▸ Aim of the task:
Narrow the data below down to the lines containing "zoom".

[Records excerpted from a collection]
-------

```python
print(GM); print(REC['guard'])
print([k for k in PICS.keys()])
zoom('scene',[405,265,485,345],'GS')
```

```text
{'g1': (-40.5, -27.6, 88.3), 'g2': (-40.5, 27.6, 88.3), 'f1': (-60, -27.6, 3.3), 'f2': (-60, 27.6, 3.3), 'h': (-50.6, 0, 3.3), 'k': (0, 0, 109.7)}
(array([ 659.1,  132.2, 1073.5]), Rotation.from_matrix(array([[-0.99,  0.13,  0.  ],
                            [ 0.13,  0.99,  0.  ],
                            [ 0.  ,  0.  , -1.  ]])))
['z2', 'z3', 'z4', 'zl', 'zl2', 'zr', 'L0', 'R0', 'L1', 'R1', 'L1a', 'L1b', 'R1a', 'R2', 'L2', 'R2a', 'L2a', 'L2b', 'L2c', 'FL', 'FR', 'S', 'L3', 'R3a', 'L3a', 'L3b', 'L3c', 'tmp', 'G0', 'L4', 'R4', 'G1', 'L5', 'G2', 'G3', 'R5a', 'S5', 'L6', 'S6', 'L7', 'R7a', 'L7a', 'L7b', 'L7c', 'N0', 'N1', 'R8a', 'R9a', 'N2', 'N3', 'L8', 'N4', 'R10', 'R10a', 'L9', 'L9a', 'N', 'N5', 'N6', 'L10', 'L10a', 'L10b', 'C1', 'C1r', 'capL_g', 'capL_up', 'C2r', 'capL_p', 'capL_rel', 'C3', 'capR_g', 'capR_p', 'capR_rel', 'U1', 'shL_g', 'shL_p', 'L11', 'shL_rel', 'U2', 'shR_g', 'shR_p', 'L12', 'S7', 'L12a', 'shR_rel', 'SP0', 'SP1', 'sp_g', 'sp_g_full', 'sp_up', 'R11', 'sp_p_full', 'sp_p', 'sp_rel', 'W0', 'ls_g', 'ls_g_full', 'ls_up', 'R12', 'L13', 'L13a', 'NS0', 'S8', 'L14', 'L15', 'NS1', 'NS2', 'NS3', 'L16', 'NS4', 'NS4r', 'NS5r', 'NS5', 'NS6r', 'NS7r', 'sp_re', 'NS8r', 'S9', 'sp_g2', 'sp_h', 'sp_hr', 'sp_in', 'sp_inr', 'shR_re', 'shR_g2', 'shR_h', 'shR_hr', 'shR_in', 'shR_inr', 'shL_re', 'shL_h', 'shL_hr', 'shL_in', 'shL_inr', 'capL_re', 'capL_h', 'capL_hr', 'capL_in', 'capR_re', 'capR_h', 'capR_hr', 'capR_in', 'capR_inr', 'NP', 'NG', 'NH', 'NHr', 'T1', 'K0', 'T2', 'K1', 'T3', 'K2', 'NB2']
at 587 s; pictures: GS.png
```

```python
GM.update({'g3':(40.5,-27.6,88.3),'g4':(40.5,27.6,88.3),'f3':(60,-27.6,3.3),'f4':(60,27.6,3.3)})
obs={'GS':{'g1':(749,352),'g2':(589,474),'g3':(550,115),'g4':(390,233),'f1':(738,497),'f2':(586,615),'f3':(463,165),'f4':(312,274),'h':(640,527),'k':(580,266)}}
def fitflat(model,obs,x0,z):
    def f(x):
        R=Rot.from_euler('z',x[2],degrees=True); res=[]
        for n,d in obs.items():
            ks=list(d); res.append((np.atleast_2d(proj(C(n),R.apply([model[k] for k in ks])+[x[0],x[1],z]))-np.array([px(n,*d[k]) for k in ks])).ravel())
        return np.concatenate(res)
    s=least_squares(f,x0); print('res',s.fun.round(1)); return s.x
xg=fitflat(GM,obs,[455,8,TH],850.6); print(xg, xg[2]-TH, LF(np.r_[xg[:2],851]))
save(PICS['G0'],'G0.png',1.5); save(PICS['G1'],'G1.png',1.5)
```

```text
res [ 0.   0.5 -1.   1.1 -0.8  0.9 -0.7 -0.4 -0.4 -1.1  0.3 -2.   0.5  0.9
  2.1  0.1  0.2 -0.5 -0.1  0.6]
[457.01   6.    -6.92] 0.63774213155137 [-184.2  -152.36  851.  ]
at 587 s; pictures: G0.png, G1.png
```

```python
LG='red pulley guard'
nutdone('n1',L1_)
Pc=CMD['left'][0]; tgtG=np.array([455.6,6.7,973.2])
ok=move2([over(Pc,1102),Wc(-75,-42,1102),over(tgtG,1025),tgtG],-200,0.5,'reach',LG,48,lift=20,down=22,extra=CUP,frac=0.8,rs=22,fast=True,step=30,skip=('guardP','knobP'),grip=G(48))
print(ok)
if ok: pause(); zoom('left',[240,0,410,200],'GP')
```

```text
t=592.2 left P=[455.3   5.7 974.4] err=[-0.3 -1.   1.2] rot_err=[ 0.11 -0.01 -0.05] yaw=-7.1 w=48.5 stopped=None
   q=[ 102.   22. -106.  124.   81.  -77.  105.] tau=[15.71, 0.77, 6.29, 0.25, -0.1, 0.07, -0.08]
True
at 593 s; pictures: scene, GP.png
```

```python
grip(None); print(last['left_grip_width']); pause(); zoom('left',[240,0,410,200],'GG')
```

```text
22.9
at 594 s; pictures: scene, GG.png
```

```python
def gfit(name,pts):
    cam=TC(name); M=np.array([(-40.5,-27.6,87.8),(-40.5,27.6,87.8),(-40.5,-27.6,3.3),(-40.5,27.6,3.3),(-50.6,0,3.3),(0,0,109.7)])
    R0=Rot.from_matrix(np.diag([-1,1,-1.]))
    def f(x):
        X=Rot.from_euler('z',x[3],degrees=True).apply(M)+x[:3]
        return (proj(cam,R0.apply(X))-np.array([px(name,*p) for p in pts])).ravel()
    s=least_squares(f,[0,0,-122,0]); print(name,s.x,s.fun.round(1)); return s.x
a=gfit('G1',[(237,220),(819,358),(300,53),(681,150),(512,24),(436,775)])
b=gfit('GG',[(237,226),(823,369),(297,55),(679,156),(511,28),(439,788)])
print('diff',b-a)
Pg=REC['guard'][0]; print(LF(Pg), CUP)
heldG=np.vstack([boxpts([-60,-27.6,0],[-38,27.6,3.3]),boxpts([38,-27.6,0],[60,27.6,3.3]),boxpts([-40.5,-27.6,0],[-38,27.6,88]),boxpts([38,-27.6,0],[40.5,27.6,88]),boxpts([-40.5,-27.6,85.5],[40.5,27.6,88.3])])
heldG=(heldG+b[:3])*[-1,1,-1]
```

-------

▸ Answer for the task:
zoom('scene',[405,265,485,345],'GS')
if ok: pause(); zoom('left',[240,0,410,200],'GP')
grip(None); print(last['left_grip_width']); pause(); zoom('left',[240,0,410,200],'GG')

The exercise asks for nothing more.